Written By Derek Helling | Updated:
Takeover Bid

Running an entertainment media business profitably is more challenging than ever, and consolidation is one strategy that players in the space seem to be attempting to increase profits. Toward that end, a potential takeover of Paramount Global by Sony Pictures and Apollo Global Management is on the table.

While the situation could get complicated, Apollo’s involvement in the transaction has interesting implications for the US gambling industry. The myriad possibilities may never come to pass, but there is one big question that even the possibility of this takeover poses.

Apollo, Sony extend offer to Paramount

In February, the rumors about Paramount’s status passed into the realm of official news1. Several other entertainment production companies, like Skydance Media and Warner Bros., had already made private overtures to acquire or merge with Paramount.

Besides the storied movie studio, Paramount is also the parent company of CBS and Viacom. The company operates a video streaming service aptly named Paramount+. Viacom runs other entertainment properties like Comedy Central, Nickelodeon, and MTV.

Paramount’s stock price has been gradually losing steam due to factors like poor box office returns for films2 and Paramount+ running in the red3. Thus, the company is available for the right price to the right buyer.

Enter the duo of Apollo and Sony.

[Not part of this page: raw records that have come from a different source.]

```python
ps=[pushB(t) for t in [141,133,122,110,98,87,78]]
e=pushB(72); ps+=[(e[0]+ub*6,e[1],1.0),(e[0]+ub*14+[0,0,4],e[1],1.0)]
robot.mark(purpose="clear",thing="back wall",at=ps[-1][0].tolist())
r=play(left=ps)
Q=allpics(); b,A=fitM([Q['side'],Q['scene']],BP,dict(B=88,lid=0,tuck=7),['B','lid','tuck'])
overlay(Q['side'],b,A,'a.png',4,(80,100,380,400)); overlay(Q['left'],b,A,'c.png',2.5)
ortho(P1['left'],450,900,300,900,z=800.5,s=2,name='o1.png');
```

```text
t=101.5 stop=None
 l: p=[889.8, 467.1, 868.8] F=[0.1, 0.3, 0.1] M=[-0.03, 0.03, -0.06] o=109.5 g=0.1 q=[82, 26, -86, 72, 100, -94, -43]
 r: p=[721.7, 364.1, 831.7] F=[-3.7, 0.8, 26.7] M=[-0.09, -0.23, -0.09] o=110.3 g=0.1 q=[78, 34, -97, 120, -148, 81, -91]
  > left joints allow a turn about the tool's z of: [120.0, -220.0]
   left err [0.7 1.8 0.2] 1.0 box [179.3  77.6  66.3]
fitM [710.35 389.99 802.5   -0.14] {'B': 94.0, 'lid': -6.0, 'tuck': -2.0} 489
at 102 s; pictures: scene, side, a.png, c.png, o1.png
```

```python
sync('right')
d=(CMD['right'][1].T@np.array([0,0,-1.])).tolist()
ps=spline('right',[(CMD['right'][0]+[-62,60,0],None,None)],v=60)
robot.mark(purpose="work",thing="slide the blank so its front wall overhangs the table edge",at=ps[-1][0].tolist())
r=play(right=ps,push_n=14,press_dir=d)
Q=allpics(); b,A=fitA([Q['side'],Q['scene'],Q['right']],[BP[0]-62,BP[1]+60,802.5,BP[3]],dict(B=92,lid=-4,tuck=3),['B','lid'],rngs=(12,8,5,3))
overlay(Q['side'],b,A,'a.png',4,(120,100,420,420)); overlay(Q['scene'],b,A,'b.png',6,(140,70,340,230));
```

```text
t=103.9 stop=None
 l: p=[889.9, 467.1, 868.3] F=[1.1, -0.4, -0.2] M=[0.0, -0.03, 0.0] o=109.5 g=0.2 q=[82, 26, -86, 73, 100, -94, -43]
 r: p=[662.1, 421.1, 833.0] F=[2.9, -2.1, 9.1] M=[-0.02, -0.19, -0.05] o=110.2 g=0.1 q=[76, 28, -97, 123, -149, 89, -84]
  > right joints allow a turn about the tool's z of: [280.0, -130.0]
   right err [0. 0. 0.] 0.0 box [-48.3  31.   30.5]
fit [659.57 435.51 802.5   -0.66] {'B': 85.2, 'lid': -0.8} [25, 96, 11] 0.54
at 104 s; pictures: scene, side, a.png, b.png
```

In late April, they submitted a non-binding offer to Paramount for the entirety of the company of $26 billion4. As of yet, there are no indications of how Paramount’s board of directors feels about that deal.

Regardless, it creates a cornucopia of speculation about what an Apollo/Sony takeover of Paramount could mean. That prognostication includes the gambling industry in the US.

So many possibilities in a Paramount takeover

Many unknowns exist about the Apollo/Sony bid, including what it would mean for Paramount’s various components. For example, the New York Times reported that Apollo/Sony might break up the company upon acquisition.

Doing so might help Apollo and Sony to avoid any antitrust concerns in the move. What seems certain, however, is that Sony would handle the operations of whatever pieces of Paramount it keeps and Apollo would essentially be a minority, silent partner.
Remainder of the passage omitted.